Y el último esquilador de caballerías del pueblo, que fue
el tío José Pellejero, era un
virtuoso en este oficio para pelar las zonas indicadas y además, para rizar el
rizo de su trabajo bien hecho, en las ancas y la cola les hacía unos dibujos
geométricos que embellecían la estampa del animal, dejándoles un aspecto más
fresco, más limpio y más elegante.
Los esquiladores de ovejas eran equipos de cuatro o
cinco personas que procedentes de Lagueruela o de la Ribera*, se desplazaban por los pueblos
limítrofes desempeñando este oficio. Para realizarlo necesitaban unas máquinas
especiales movidas por manivelas, que eran accionadas por jóvenes con fuertes
brazos. El pastor o el mismo dueño del ganado, iba trabando las ovejas por las
patas, de una en una y las recogían los oficiales limitándose a raparlas con la
máquina esquiladora, que situada en la punta de unos brazos articulados por
rótulas, facilitaba el recorrido del cuerpo de la oveja inerme como si la
estuvieran dibujando, para sacar el vellón en una sola pieza.
Los últimos esquiladores venían de Alcalá de la Selva,
aunque éstos sólo esquilaban a tijera.
Era costumbre, que las casas que estaban de esquileo
agasajaran a los visitantes con el "paniqueso", que aunque
otrora fuese lo que su propio nombre indica, en la época de la que hablo consistía
en un trozo de torta, mantecado o magdalena y una copa de anís o mistela.
* Denominábamos Ribera a cualquiera de los pueblos de la orilla del Jiloca, como Báguena, Burbáguena, Luco, San Martín, etc.
El barbero
No todos los hombres tenían los utensilios necesarios
ni los conocimientos precisos para afeitarse por sí mismos, por lo que era
habitual que acudiesen a la barbería cada cierto período de tiempo. Estos
períodos variaban con los individuos, en función de su poder adquisitivo, su
juventud o su visión particular sobre el aseo y la higiene, pero la realidad es
que, en general, iban bastante mal afeitados. La última barbería, que
también era la peluquería, fue regentada por José Salvo y sus hijos: Antonio, Emiliano y José.
El caminero
Era el encargado, dentro del término municipal, del
mantenimiento y conservación de la carretera de tierra apisonada.
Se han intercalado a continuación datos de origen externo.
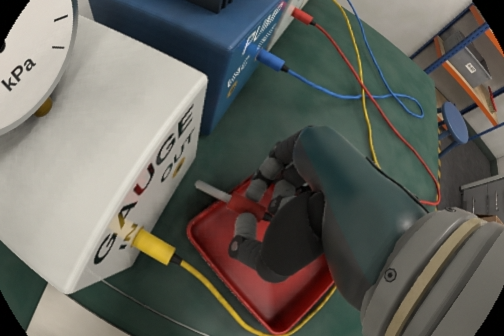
Supongo que
pertenecía a la Administración de Obras Públicas, por lo que llevaba “gorra de
plato” como sinónimo de autoridad, ya que estaba autorizado a promover
denuncias por infracciones viales, producidas por carros, caballerías o
peatones, si alguien incumplía la normativa vigente de circulación que
correspondía a estos caminos vecinales.
En nuestro término veíamos a diario al último
caminero, el tío Victorino Conesa,
en cualquier tramo de la carretera con sus utensilios habituales: espuerta de
mimbre, pala y legona. Limpiaba las cunetas de hierbas y piedras, para que
discurriese bien el agua de lluvia por su cauce y rellenaba los baches con
tierra nueva que transportaba en su espuerta.
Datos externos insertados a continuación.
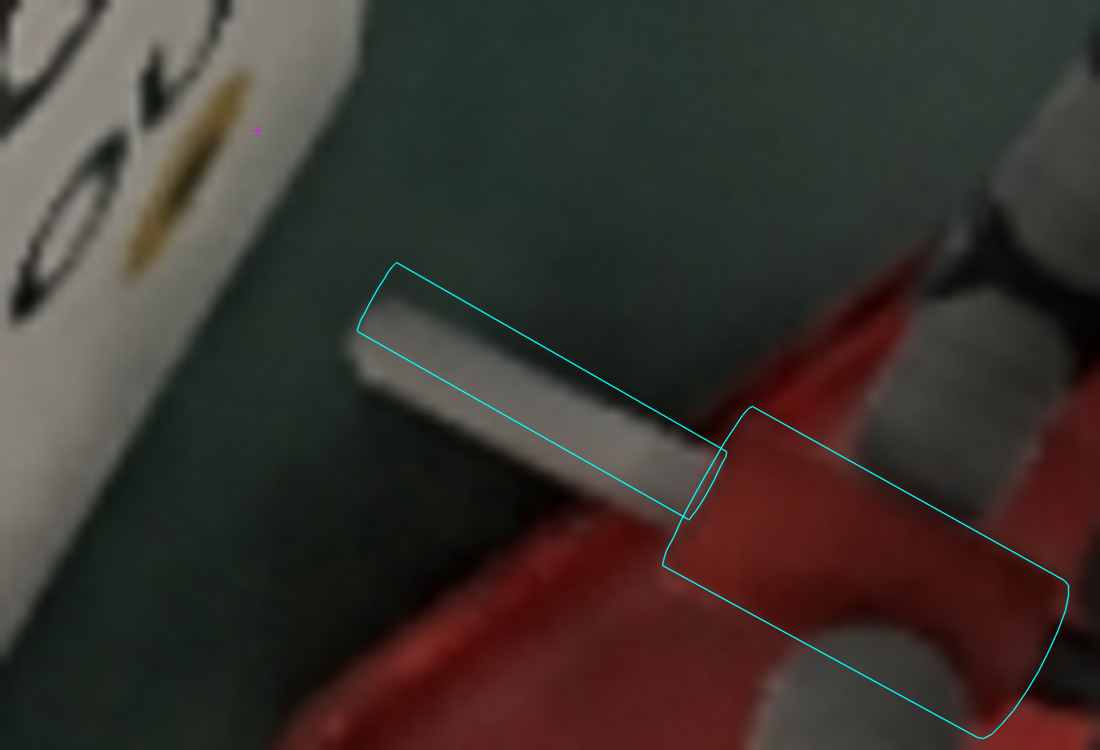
La pavimentación de las calzadas dio fin a este
oficio.
El pelaire, sastre,
zapatero...
Desde que tengo uso de razón, estos oficios ya habían
desaparecido de nuestro pueblo, aunque quedaban los apelativos para denominar a
las familias de sus descendientes. No obstante, algunos todavía quedaban en los
pueblos circundantes, a los que acudíamos si era necesario.
Los ambulantes
Estos eran una tropa de gente itinerante que venía habitualmente
a intervalos de tiempo, a ofrecer sus servicios a la población, tales como el hojalatero, estañador y paragüero, capador,
afilador, fabricante de fideos, comediantes...Algunos eran mendigos que
vivían a medias entre su oficio y la caridad y pernoctaban en carromatos,
pajares medio hundidos o en el pórtico de Santa Ana.
El más frecuente era el estañador que arreglaba
estañando o poniendo parches, según el caso, a calderos, sartenes, ollas y
fuentes esmaltadas de porcelana. A los pucheros de barro que por causa de algún
golpe se habían rajado sin llegar a romperse, les ponía unas redecillas de
alambre a su alrededor para hacerlos perdurar durante algún tiempo más.
Otro ambulante muy específico era el capador, el cual,
solamente con su nombre, infundía en los niños un pánico cerval propagado y
acrecentado por los mayores. Se anunciaba con su chiflo denominado castrapuercas
(R.A.E. - Silbato compuesto de varios cañoncillos unidos, que usan
los capadores para anunciarse) y su trabajo consistía en castrar o capar
los cerdos pequeños que se iban a criar en el año, para facilitar su engorde.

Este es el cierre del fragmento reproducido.